Jürgen Habermas on Secular Foundations of Political Legitimation
Jürgen Habermas on Secular Foundations of Political Legitimation
Berkley Centre for Religion, Peace & World Affairs
At the 2011 Berkley Centre for Religion, Peace and World Affairs, Professor Habermas presented a philosophical paper titled “Myth and Ritual”. In the question period that followed, Professor Habermas’ highlighted what he believed was really at the issue in interpreting the very foundations itself of contemporary political legitimation in terms that were secular.

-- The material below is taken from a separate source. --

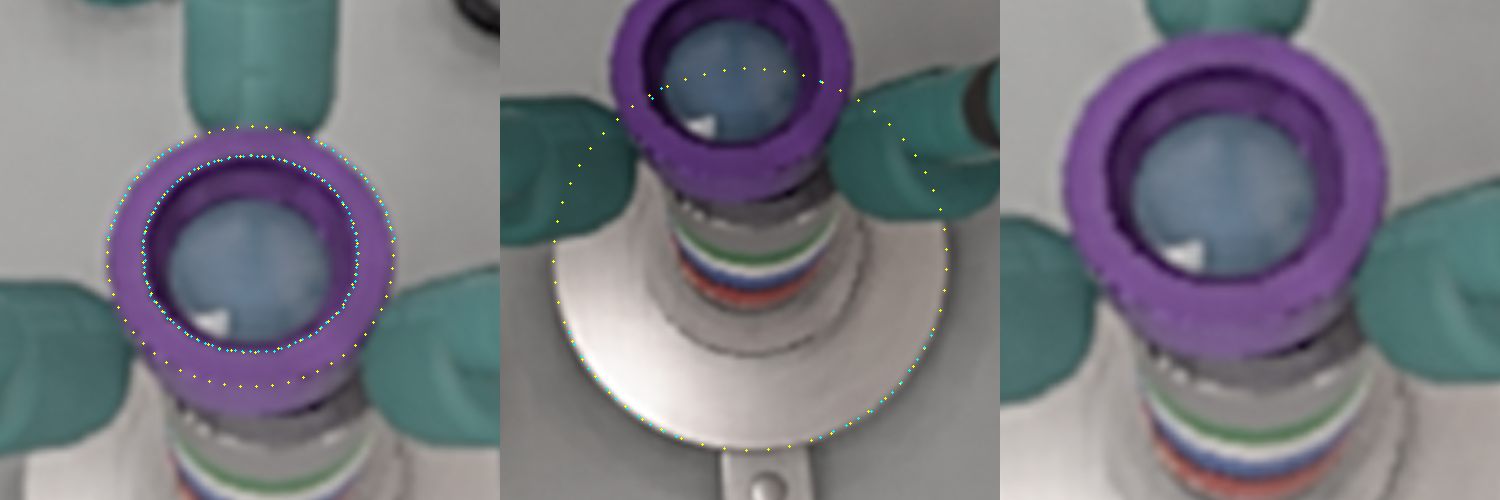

While seeing himself as a defender of the “Enlightenment heritage” of the West, Professor Habermas argued that the issue ultimately relies on a “basic interpretation”, albeit a controversial one, of the recent historical “trends” that were “forming challenges” in the present situations. The question was whether one could see in modernity the sufficient sources from which it could itself regenerate its “imbalanced social situations”. The issue was really whether modernity could “reproduce itself out of its own sources”, out of “subjectivity”, “subjective freedom”, “ethical freedom” and out of its “self-consciousness, reflective approach to all of our [religious] traditions and universalist moralities”.
For Professor Habermas, there are reasons to “insist” on “secular moral sources” for “justifying the principles” of legitimation of our “constitutions” and our “polities”. Indeed, while all “morality” has “religious sources”, principles of “popular sovereignty” and “human rights” have become now and continue the process of “secularization” and “independent” of “theological” traditions.